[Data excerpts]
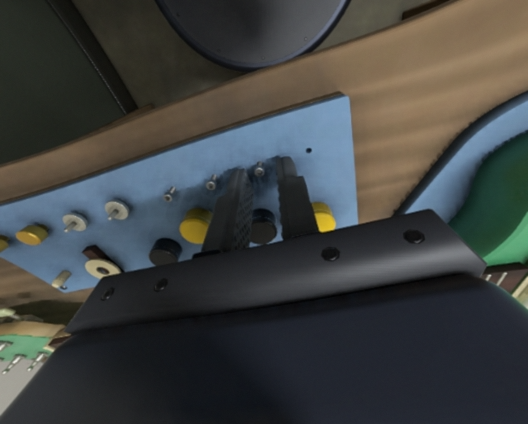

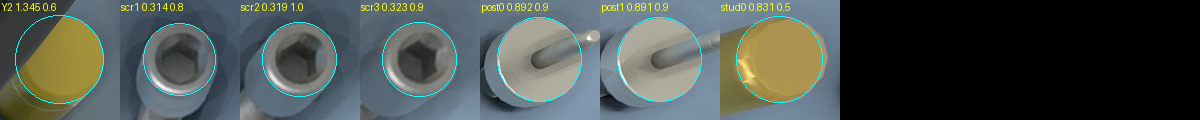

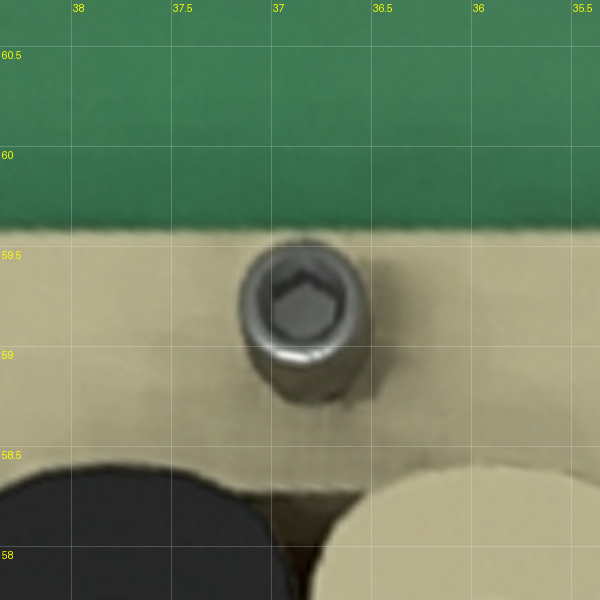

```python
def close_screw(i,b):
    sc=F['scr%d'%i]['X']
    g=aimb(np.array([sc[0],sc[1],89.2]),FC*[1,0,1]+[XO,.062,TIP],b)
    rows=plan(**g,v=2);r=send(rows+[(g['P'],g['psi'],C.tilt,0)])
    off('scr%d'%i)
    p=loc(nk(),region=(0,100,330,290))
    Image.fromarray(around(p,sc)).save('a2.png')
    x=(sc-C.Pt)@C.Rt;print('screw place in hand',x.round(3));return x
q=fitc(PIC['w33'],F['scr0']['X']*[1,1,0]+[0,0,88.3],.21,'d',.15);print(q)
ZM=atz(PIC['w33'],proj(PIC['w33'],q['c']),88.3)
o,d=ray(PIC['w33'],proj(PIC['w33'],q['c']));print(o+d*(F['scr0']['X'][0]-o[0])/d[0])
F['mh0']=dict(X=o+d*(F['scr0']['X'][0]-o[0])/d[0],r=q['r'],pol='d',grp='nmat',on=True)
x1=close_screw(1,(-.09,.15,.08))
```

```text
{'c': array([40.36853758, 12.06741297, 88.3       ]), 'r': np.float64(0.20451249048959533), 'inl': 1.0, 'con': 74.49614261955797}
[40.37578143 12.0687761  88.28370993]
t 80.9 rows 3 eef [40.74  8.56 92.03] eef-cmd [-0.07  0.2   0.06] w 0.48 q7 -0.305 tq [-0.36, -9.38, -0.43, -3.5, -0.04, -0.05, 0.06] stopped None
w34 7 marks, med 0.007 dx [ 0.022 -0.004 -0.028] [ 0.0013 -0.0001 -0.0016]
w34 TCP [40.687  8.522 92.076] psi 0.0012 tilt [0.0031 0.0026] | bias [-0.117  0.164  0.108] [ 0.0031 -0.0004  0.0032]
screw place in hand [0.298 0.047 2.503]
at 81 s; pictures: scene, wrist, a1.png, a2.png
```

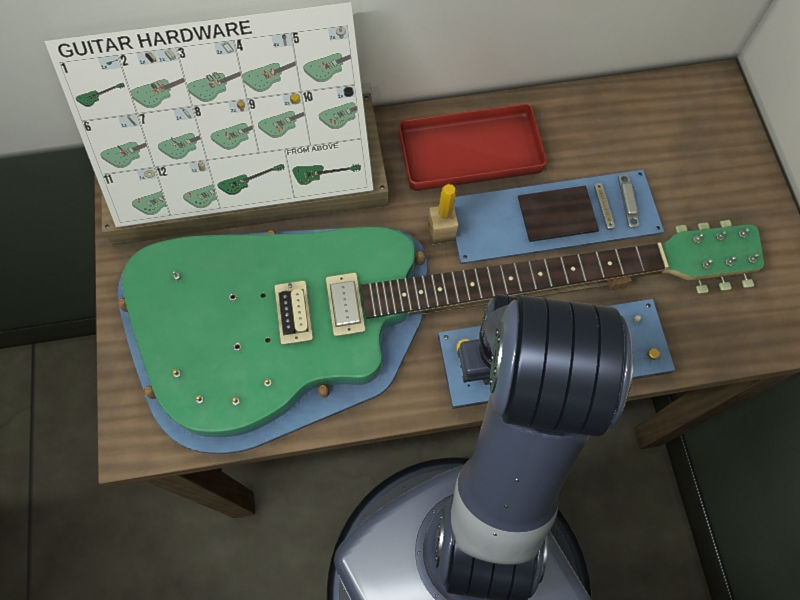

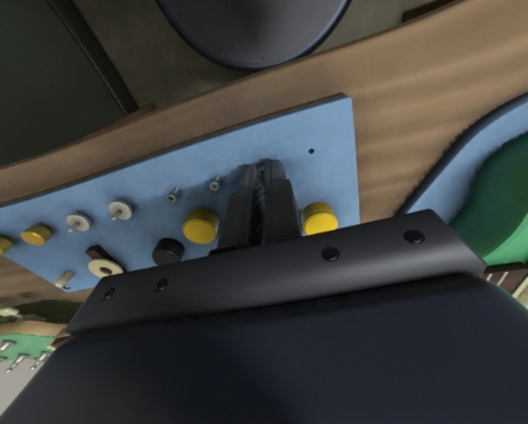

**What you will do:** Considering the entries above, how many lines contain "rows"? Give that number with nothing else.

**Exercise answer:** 2